Un mot sur les attentes de votre passage en océan Indien. Ce n’est pas la première fois, mais on a l’impression que l’action est ailleurs, plus à l’ouest…

L’océan Indien est une zone de tensions, parfois croissantes. C’est une zone de compétition permanente, une zone de conflit larvé, une zone de frictions, où la situation peut se dégrader très rapidement. En déployant le groupe aéronaval en océan Indien, la France démontre sa capacité et sa volonté d’y être un acteur de sécurité majeur en y déployant un moyen de premier plan pour renforcer sa capacité d’appréciation autonome de situation, essentielle pour prévenir les crises, mais également pour consolider, développer ses partenariats stratégiques et ses points d’appui. Dans le contexte de changement des influences dans la région, le déploiement du groupe aéronaval est un témoignage de crédibilité, de fiabilité de notre détermination à faire respecter le droit international et la liberté de circulation maritime et aérienne. C’est aussi un message de rassurance. Et puis, vis-à-vis de nos compétiteurs, quels qu’ils soient, la capacité du groupe aéronaval à se déployer loin et longtemps, à soutenir des opérations aux objectifs très divers, à agréger, à fédérer autour de lui des partenaires de nations très différentes, est un signal extrêmement fort.

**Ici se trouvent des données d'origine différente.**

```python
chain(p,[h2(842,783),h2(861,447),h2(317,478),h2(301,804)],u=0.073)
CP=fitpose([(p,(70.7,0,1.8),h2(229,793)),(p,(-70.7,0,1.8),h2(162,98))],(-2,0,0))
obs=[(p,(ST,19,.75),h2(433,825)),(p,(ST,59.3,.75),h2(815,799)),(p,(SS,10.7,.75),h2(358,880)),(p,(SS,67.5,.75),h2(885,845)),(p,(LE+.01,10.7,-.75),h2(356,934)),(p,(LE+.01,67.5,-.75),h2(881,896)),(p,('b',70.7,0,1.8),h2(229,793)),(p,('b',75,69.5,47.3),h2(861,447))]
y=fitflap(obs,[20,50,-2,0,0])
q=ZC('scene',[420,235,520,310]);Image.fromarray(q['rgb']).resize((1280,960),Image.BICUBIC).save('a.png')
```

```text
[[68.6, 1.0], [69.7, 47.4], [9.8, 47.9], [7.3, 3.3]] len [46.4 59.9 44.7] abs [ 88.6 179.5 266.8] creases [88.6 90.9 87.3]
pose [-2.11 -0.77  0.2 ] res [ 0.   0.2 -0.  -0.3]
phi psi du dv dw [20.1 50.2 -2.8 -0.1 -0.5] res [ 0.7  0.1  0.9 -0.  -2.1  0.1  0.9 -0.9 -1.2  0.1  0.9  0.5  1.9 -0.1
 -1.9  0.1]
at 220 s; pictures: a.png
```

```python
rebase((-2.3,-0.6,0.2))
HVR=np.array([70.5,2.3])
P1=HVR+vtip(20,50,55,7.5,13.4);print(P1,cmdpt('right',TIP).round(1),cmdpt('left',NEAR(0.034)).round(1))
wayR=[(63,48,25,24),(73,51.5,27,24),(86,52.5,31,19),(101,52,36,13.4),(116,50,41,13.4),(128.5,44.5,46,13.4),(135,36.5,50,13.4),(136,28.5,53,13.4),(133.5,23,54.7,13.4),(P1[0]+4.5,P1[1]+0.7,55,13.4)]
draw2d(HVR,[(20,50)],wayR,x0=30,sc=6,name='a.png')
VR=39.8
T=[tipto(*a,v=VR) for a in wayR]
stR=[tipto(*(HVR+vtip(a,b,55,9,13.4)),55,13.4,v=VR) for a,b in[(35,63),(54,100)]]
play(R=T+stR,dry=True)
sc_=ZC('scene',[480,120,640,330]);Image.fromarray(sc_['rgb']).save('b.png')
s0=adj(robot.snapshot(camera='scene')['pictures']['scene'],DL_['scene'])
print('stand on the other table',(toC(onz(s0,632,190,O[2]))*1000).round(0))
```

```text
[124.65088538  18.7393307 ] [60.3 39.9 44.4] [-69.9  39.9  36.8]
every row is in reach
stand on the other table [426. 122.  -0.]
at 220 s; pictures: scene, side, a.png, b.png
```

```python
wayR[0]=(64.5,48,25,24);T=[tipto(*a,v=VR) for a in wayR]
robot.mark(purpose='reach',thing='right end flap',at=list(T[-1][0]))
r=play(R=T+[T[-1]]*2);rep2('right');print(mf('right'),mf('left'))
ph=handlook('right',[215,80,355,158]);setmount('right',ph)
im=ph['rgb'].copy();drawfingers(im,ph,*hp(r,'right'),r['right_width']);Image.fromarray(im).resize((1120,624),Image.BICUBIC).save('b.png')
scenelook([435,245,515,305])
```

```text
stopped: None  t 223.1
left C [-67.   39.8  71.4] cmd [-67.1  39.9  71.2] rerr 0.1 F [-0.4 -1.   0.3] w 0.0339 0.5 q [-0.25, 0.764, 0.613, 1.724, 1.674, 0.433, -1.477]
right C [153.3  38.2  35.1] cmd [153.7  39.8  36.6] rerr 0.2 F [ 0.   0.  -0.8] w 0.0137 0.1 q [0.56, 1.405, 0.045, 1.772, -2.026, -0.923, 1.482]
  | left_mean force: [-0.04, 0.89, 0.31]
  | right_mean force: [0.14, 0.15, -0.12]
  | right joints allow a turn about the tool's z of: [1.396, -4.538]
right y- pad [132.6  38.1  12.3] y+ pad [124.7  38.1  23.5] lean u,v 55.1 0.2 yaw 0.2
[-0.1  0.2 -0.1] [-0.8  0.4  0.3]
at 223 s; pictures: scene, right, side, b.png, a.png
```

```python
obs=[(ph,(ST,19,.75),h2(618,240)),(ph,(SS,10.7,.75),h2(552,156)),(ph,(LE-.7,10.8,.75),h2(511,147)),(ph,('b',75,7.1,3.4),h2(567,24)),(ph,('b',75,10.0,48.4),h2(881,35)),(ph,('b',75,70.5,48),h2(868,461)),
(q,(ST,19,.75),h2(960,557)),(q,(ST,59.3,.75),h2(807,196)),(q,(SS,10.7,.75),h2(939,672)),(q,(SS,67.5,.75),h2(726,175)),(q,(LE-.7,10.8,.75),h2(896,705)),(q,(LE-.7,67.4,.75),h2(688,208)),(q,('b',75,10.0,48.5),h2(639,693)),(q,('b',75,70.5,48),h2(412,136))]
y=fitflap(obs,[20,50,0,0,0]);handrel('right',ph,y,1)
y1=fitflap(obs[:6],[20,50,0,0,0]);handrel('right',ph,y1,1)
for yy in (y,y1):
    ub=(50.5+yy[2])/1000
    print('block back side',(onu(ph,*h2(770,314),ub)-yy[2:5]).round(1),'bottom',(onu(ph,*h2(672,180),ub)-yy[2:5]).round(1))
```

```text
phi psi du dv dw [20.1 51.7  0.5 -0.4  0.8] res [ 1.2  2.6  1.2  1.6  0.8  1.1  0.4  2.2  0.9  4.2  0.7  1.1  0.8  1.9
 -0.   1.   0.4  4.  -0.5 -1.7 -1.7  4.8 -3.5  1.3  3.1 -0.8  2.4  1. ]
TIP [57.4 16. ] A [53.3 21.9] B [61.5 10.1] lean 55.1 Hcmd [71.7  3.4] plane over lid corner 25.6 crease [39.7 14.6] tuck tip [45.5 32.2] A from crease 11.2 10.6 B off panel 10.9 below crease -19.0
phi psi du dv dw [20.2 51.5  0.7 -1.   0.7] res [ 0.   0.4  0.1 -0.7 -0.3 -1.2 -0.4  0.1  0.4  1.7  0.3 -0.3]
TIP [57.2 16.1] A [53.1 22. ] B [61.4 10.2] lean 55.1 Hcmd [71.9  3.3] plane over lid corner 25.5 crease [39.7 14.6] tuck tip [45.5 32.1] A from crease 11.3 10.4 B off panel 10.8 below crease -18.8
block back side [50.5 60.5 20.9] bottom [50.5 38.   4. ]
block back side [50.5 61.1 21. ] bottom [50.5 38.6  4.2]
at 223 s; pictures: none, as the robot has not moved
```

Question d’ordre sanitaire: la France est touchée par une triple épidémie. Comment est la situation à bord du porte-avions et des autres unités du GAN?

La situation est très saine, il n’y a aujourd’hui aucune épidémie au sein des unités du groupe aéronaval. Nous avons pris des mesures de prévention avant le début de la mission (le 15 novembre 2022) pour que le Covid ne soit pas un sujet. Nous restons vigilants également sur d’autres terrains épidémiologiques, comme la grippe qui circulait lors de notre dernière escale à Djibouti.